A Paliano arrivano anche i pentiti di estrema destra. A quel punto la frittata è fatta. Nel 1985 – con il falso pretesto di una presunta “riconciliazione” arriva l’uomo dei Servizi, l’uomo di Cossiga, l’uomo di Imposimato, l’uomo della Chiesa: il “dissociato” Valerio Morucci con la sua “compagna di merende” Adriana Faranda. Lì viene sancito il cosiddetto “patto scellerato”. I pentiti e i dissociati devono parlare solo degli omicidi commessi dalle organizzazioni armate. I pentiti e i dissociati stabiliscono una scala di valori tra omicidi di serie A e omicidi di serie B. Solo a Roma sono 11; nel resto d’Italia non si sa……Tra i tanti l’omicidio di due ragazzi ad Acca Larentia, commesso con la stessa skorpion che ucciderà Ezio Tarantelli e rivendicata in stile br con un volantino e una cassetta audio. Omicidio che solleverà l’ira di Prospero Gallinari ……..perché commesso in prossimità del sequestro dell’on. Moro.
La riunione che sancirà questo patto tra pentiti e dissociati, estremisti di destra e di sinistra (che nel frattempo amoreggiano tra le pareti del carcere-albergo; nasce tra gli altri l’amore tra la brigatista rossa Emilia Libera e il fascista dei NAR Sergio Calore) sembra sia stata ascoltata nascostamente dal direttore del carcere di allora nel frattempo deceduto e che pare non abbia lasciato traccia – ma forse il DAP ne sa qualcosa -.

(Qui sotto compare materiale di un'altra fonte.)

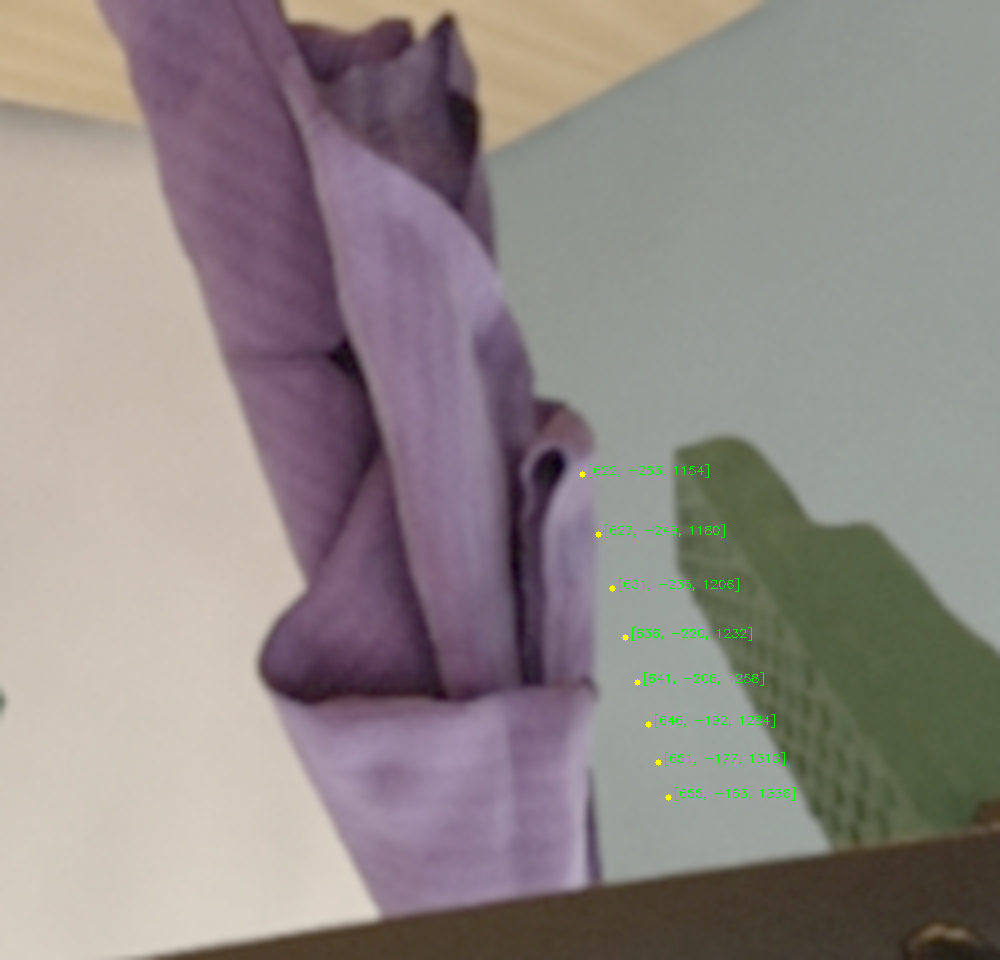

Nel frattempo Valerio Morucci e Remigio Cavedon, vicedirettore del quotidiano della DC “Il Popolo” cominciano ad incontrarsi – presentati dall’inviata di Cossiga suor Teresa Barillà, detta suor Teresilla – quasi quotidianamente. E’ nel 1986 che viene alla luce il memoriale Morucci cioè a dire la ricostruzione del sequestro Moro e della presunta trattativa tra Br e Stato. Quel memoriale sancirà l’accordo tra Br, Cossiga, Chiesa e settori dello Stato (Servizi, P2, Massoneria, Gladio) e che in cambio del memoriale Moro e dei silenzi e delle falsità su come avvenne il rapimento in via Fani i brigatisti cominceranno a uscire dal carcere. Il memoriale viene redatto e consegnato nel 1986 a Cossiga e diffuso solo nel 1990 quando appunto i brigatisti cominciano a beneficiare delle legge Gozzini da cui erano stati inizialmente esclusi. I pentiti avranno contributi di centinaia di milioni di lire e cambiamenti di identità e condanne ridicole, i dissociati avranno sconti di pena consistenti e torneranno alle loro vite come se nulla fosse accaduto occupando attualmente in non pochi casi anche posizioni di prestigio nel mondo della politica, della cultura, ecc……..sostenuti da quella che Massimiliano Griner ha ben raccontato nel suo libro “La zona grigia”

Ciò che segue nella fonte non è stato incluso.